Taxes

Rising inflation has become a dominant issue for policymakers in the past year, with the most recent report finding inflation has risen 7.5 percent over the past 12 months. Some lawmakers have proposed suspending the gas tax to reduce inflation. Rising gas prices are certainly one piece of the inflation puzzle—but suspending the gas tax is a uniquely ill-suited policy for addressing rising prices.

The federal gas tax has been set at 18.4 cents per gallon of gasoline since 1993, and it remains the primary funding source for highway construction. In the context of recent increases in gas prices (almost $1 per gallon in the past 12 months), the federal gas tax of 18.4 cents is relatively small. And in real terms, the gas tax has lost almost half its value since its last adjustment in 1993 because it is not indexed for inflation.

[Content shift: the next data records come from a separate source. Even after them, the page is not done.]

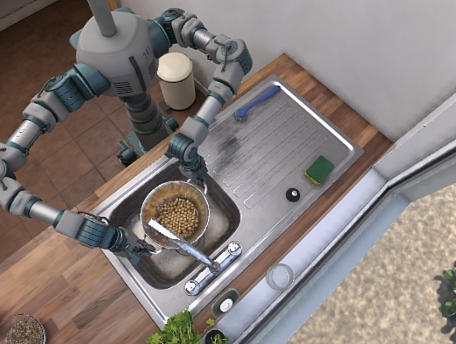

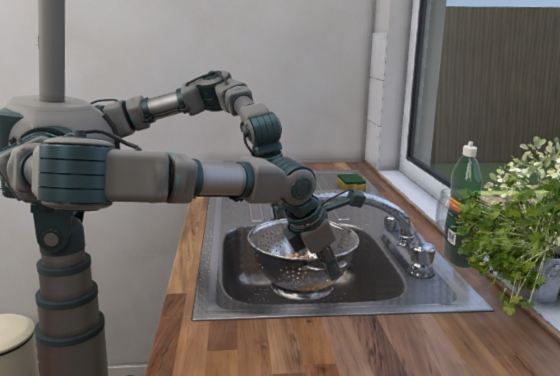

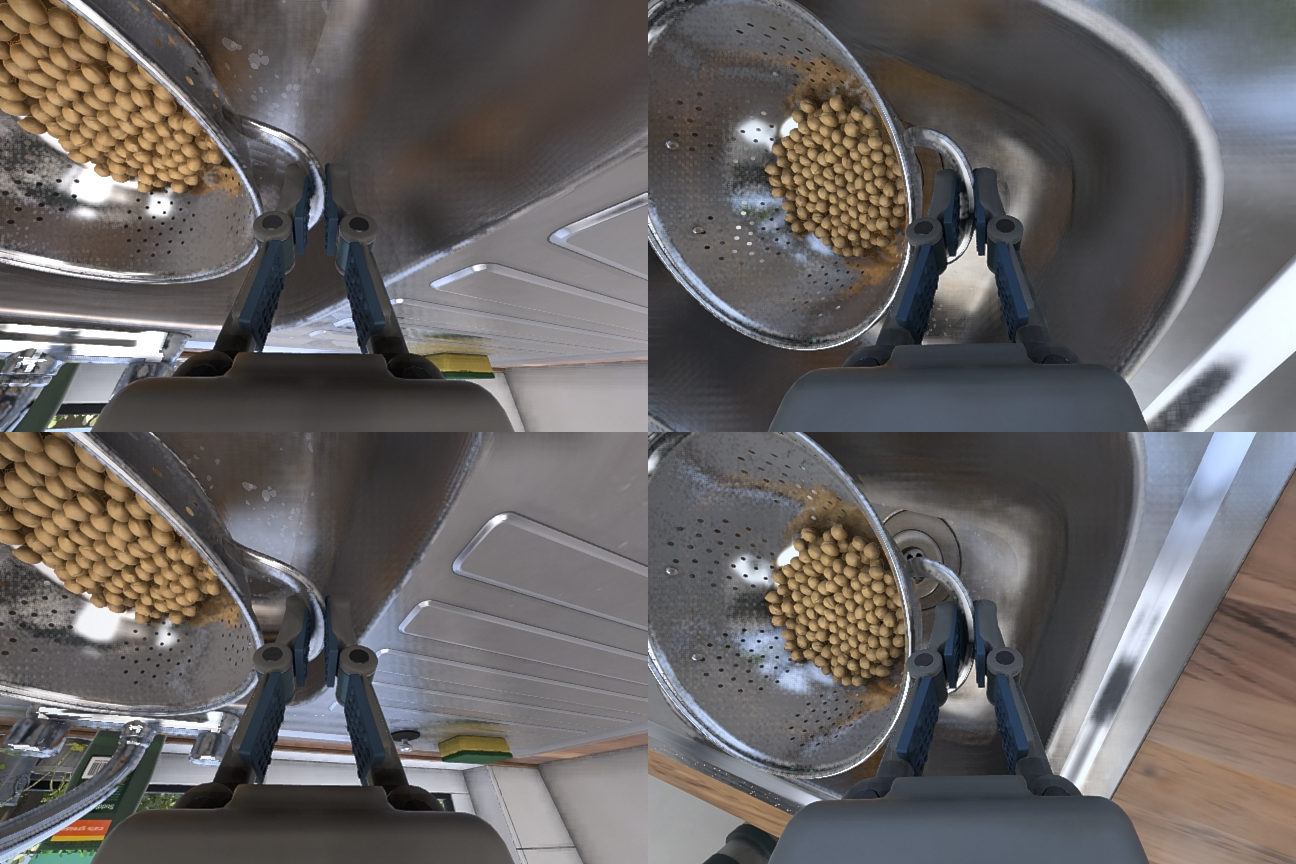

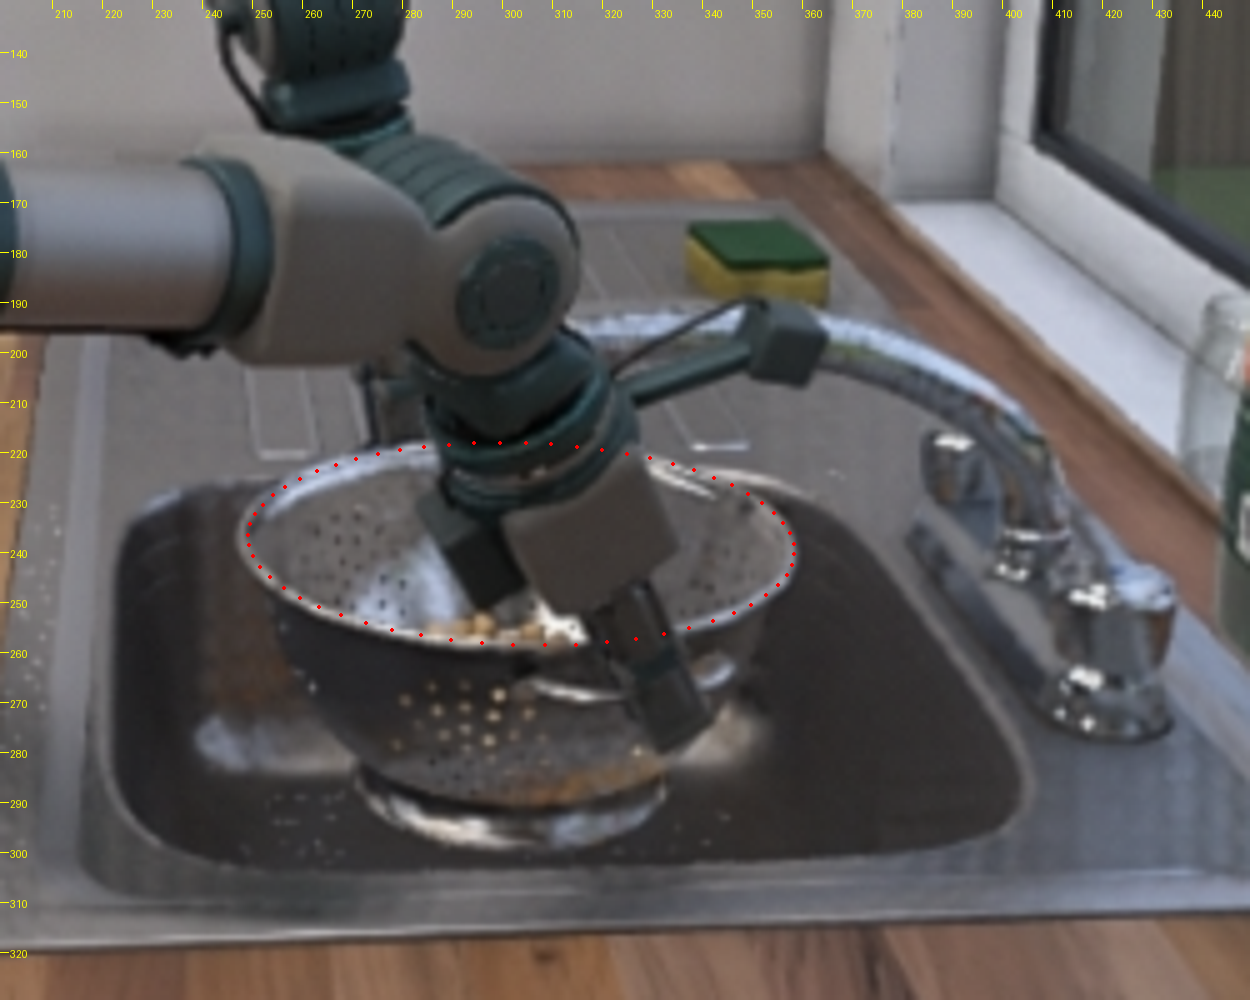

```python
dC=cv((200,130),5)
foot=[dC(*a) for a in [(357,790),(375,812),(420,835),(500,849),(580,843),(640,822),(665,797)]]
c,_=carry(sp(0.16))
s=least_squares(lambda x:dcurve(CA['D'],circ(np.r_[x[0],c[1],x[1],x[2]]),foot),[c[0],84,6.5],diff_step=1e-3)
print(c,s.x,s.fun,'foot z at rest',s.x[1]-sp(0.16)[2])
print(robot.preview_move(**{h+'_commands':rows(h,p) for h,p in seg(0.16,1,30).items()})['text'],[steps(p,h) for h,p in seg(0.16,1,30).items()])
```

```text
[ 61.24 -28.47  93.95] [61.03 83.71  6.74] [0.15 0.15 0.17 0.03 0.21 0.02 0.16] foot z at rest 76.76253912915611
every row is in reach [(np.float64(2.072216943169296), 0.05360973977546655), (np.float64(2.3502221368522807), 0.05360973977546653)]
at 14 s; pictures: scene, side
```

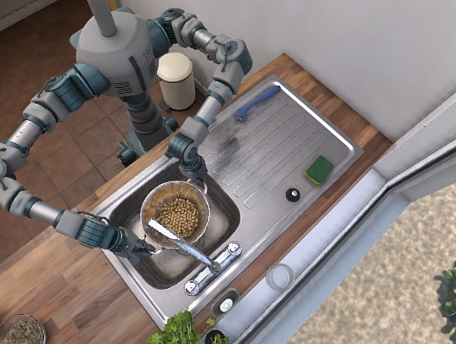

Despite its declining value, the gas tax makes particular sense as the source of highway funding because it conforms to the user-pays principle. People who drive are also broadly the people who benefit most from roads, making the tax an efficient funding source. The rise of electric vehicles (EVs) makes the arrangement slightly less efficient, but EVs are currently only a small share of automobiles on the road.

The Committee for a Responsible Federal Budget recently estimated it would cost roughly $20 billion to suspend the federal gas tax from March to December 2022. That’s almost half of the $43 billion in total revenue the Congressional Budget Office expects the Highway Trust Fund to raise in the next year; the excise tax on diesel fuel would still be in effect as the proposal does not call for suspending it. Rising prices will mean highway maintenance becomes more costly, so cutting highway funding by nearly half at a time when costs are higher makes little sense.

In the context of the whole economy, reducing or eliminating the gas tax would exacerbate inflation. Currently, demand in the economy, boosted by expansionary fiscal and monetary policy, far outstrips supply, plagued with its own problems driven by the COVID-19 pandemic and its effects. Temporarily suspending the gas tax would be a much smaller program than, say, the American Rescue Plan (ARP) enacted last March, but it would have some shared design problems: providing more fiscal stimulus than the gap between the economy’s current position and its potential.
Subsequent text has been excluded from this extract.